A neighbour of the man who killed at least 22 people last weekend in Nova Scotia says that police found a list the shooter made—and his name was on it.
Nathan Staples, speaking to the Globe and Mail, said police came to his home past midnight on Saturday in a heavily armoured vehicle and told him about the list.
“The investigator said I was seventh or eighth on the list. I didn’t know what to think,” Staples told the Globe. “He came to apologize. He said, ‘We’re sorry we couldn’t have been there quicker.’ That’s when I got angry.”
VICE reached out to Nathan Staples but has not yet received a response. The RCMP would not confirm whether it found a list or that police went to Nathan Staples' home on Saturday evening, saying it was “way too far into the weeds.”
For more than 12 hours from Saturday night until Sunday morning, 51-year-old Gabriel Wortman—a wealthy Nova Scotian denturist—travelled over 100 kilometres and killed 22 people, some who were known to him. Among his victims were a teacher, a RCMP officer, a retired firefighter, and two health care workers. Wortman was killed by police outside a gas station Sunday morning.
The motive of the killings is still unknown. Staples told the Globe he didn’t know why he would be on the list—other than he didn’t sell the shooter a retired police cruiser. He described the RCMP’s handling of the situation as a “royal screw-up.”
“How was this allowed to happen?” Staples said. “How could they not stop it? How could this go on for more than 12 hours, when this guy was still out there, shooting people?”
The RCMP’s actions during this timeframe is being strictly scrutinized, especially for not sending out an emergency alert to people’s cellphones that could have saved lives.
Nova Scotia’s Serious Incident Response Team (SIRT) is also investigating two incidents during the investigation in which officers fired their weapons, including when the suspect was killed Sunday morning. In a separate incident, two officers fired near a fire hall used to register people evacuated from their homes in Portapique. Four people were in the hall at the time.
Pat Curran, SIRT’s interim director, told VICE they were investigating the use of firearms by two RCMP officers near the hall.
“There were shots fired. They were in the area of the hall,” said Curran. “As to what they were shooting at we don’t know. I’m not prepared to discuss the number of shots at this point.”

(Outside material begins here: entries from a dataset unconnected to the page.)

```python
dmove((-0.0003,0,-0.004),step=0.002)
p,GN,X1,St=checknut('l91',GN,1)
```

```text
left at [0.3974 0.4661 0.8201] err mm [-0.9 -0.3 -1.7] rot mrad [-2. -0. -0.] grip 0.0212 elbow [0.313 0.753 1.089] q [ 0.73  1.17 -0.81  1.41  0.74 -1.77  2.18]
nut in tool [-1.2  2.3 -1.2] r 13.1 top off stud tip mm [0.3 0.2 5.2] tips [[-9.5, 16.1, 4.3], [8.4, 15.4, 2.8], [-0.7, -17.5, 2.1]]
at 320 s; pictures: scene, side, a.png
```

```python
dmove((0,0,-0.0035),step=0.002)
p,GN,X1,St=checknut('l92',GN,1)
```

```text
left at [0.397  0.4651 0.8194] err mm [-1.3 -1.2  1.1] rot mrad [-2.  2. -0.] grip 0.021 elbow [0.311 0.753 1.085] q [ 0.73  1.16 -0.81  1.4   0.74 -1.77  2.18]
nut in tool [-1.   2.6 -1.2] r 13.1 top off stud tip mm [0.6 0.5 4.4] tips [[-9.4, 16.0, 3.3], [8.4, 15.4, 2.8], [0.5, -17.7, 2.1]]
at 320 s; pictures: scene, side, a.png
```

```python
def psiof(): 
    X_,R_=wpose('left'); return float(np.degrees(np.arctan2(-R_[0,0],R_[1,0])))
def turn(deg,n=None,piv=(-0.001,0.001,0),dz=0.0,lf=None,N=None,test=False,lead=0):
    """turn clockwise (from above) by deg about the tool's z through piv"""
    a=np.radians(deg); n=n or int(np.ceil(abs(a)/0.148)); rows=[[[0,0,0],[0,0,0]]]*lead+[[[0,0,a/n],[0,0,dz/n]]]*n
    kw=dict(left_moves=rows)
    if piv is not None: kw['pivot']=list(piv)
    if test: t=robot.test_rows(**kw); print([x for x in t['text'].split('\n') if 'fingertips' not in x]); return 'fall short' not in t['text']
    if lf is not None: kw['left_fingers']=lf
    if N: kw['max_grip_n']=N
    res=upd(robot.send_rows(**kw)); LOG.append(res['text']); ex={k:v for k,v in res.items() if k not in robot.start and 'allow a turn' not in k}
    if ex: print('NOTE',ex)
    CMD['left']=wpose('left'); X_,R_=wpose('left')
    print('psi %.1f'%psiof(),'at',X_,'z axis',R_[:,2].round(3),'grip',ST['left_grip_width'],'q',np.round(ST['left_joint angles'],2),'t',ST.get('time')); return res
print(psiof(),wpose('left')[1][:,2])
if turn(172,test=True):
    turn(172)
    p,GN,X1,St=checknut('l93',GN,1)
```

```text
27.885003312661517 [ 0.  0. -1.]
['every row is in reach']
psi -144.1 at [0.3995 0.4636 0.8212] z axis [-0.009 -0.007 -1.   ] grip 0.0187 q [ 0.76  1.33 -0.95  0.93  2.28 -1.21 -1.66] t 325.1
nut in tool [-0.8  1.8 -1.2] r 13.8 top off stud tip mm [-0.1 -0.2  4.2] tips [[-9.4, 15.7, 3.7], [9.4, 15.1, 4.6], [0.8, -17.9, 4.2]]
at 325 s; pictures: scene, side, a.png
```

In a Facebook post that’s since been deleted because it was being used by conspiracy theorists, Onslow Belmont Fire Brigade confirmed that “around 10:30 a.m. there was gunfire at our hall and the gunfire caused considerable damage to our property, including taking one of our trucks out of service. The post said that video surveillance did not capture the actual gunshots or the suspect but did show two RCMP officers enter the property.
"One of these people enters our hall at the front but no one who is sheltered inside the hall spoke with the people/person resembling the RCMP officer so we (cannot) confirm why they were there. No one identified themselves as an RCMP officer. They left our property shortly after the gunfire,” the post said. “Fortunately no one was physically injured.”
At a Wednesday press conference, police said that the killer didn’t have a firearms licence; how he obtained his weapons and his authentic police uniform are “key parts of the investigation.” Police said that while the killer acted alone during his killing spree, they are also investigating if he was aided in the lead-up to his crimes.
The RCMP is also facing stiff criticism for only using Twitter and Facebook to send out an emergency alert. In a meticulously reported article, the Halifax Examiner outlined how poor communication and a bureaucratic system led to them not being able to issue an emergency alert to people’s phones in time to save lives.
“Somebody within the Royal Constabulary fucked up big time,” Glen Canning, a former emergency communications coordinator for the province, told the Examiner. “And relying on fucking Twitter of all things.”
Wentworth resident Heather Matthews told the CBC that she believes an alert would have saved her friend, Lillian Hyslop, who was killed while out on her morning walk.
"If we were all given that security alert for northern Nova Scotians to lock your doors, she would have been home," Matthews told the CBC. "She would have been safe in her house. She wouldn't have gone out for a walk."